Дверь раскрылась, но никто не вошел. Несколько секунд я выжидал, а потом не выдержал и поднял голову. В двери, все в том же глухом черном платье, стояла Анна.
- Позволите войти? - спросила она.
- Да, конечно, - сказал я, поднимаясь, - прошу вас. Садитесь.
Анна села в кресло - той секунды, когда она повернулась ко мне спиной, как раз хватило, чтобы легким движением ноги отправить под кровать валявшуюся на полу дырявую портянку.
Сев в кресло, Анна сложила руки на коленях и несколько секунд смотрела на меня задумчивым взором, словно затуманенным какой-то еще не вполне ясной для нее мыслью.
- Хотите курить? - спросил я.
Она кивнула. Достав папиросы, я положил их на стол перед ней, поставил рядом блюдечко, служившее мне пепельницей, и зажег спичку.
- Благодарю, - сказала она, выпустила вверх узкую струйку дыма и опять замерла.

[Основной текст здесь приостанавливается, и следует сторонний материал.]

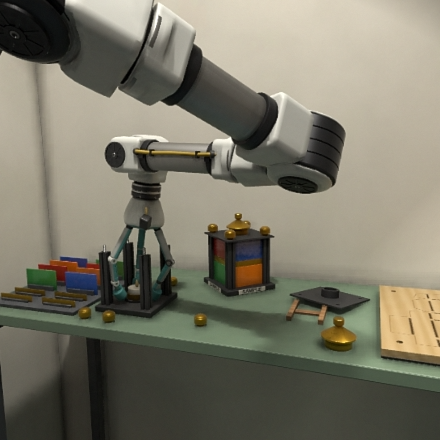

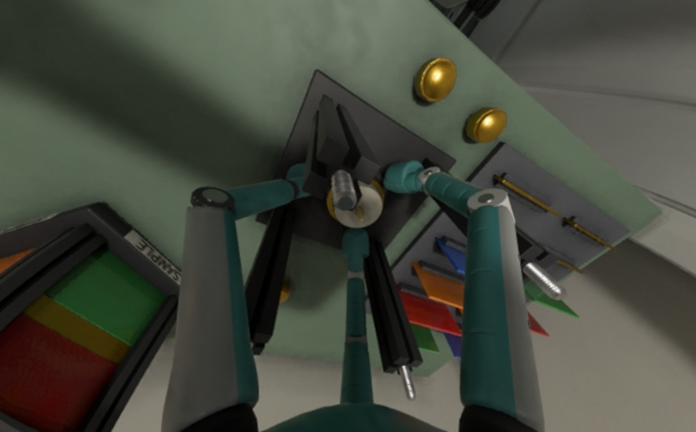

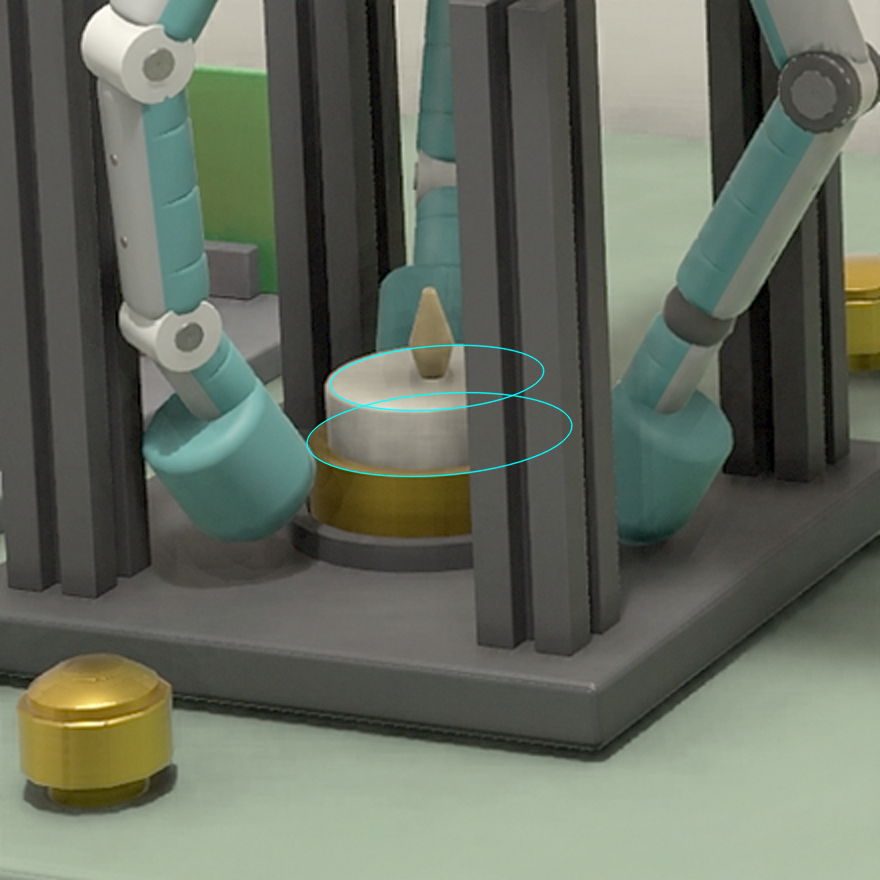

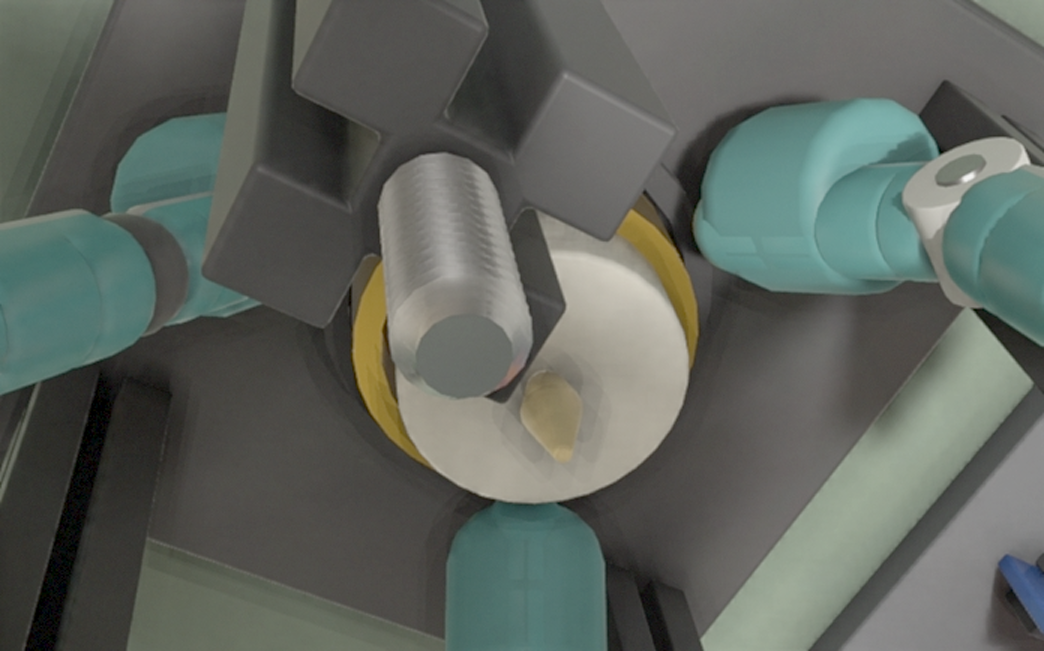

Казалось, в ней происходила какая-то борьба. Я хотел было сказать что-нибудь банальное, просто чтобы завязать разговор, но вовремя сдержался, вспомнив, чем это обычно кончалось. Но Анна вдруг заговорила сама.
- Не могу сказать, что мне очень понравилось ваше стихотворение про эту княгиню, - сказала она, - но на фоне остальных участников концерта вы выглядели довольно сильно.
- Благодарю, - сказал я.
- Кстати сказать, сегодня я всю ночь читала ваши стихи. В гарнизонной библиотеке нашлась книжка...
- А какая?
- Не знаю. Первых страниц не хватало - видимо, их выдрали на самокрутки.
- А как же вы узнали, что это моя книга?
- Не важно. Спросила у библиотекаря. Так вот, там было такое стихотворение, переделка из Пушкина. Насчет того, что когда открываешь глаза, вокруг только снег, пустыня и туман, и вот дальше, дальше было очень хорошо. Как же там было... Нет, я сама вспомню. Ага. "Но в нас горит еще желанье, к нему уходят поезда, и мчится бабочка сознанья из ниоткуда в никуда".
- А, припоминаю, - сказал я. - Эта книга называется "Песни царства Я".
- Какое странное название. В нем есть какое-то самодовольство.
- Нет, - сказал я, - дело не в этом. Просто в Китае было такое царство с названием из одной буквы - У. Меня это всегда удивляло. Понимаете, иногда говорят - у леса, у дома, а тут просто - у. Как будто это указание на что-то такое, где уже кончаются слова, и можно только сказать - у, а у чего именно - нельзя.
- Чапаев бы немедленно спросил вас, можете ли вы сказать, что вы имеете в виду, говоря "я".
- Он уже спрашивал. Что касается этой книги - кстати, у меня это одна из самых слабых, я вам как-нибудь другие дам, - то я могу объяснить. Я раньше много путешествовал и в какой-то момент вдруг понял, что, куда бы я ни направлялся, на самом деле я перемещаюсь только по одному пространству, и это пространство - я сам. Тогда я назвал его "Я", но сейчас, может быть, я назвал бы его "У". Но это не важно.
- А как же другие? - спросила Анна.
- Другие? - спросил я.
- Да. Вы ведь много пишете о других. Например, - она чуть наморщила брови, видимо, вспоминая, - вот это: "Они собрались в старой бане, надели запонки и гетры и застучали в стену лбами, считая дни и километры... Мне так не нравились их морды, что я не мог без их компаний - когда вокруг воняет моргом, ясней язык напоминаний, и я..."
- Достаточно, - сказал я, - я помню. Не сказал бы, что это мое лучшее стихотворение.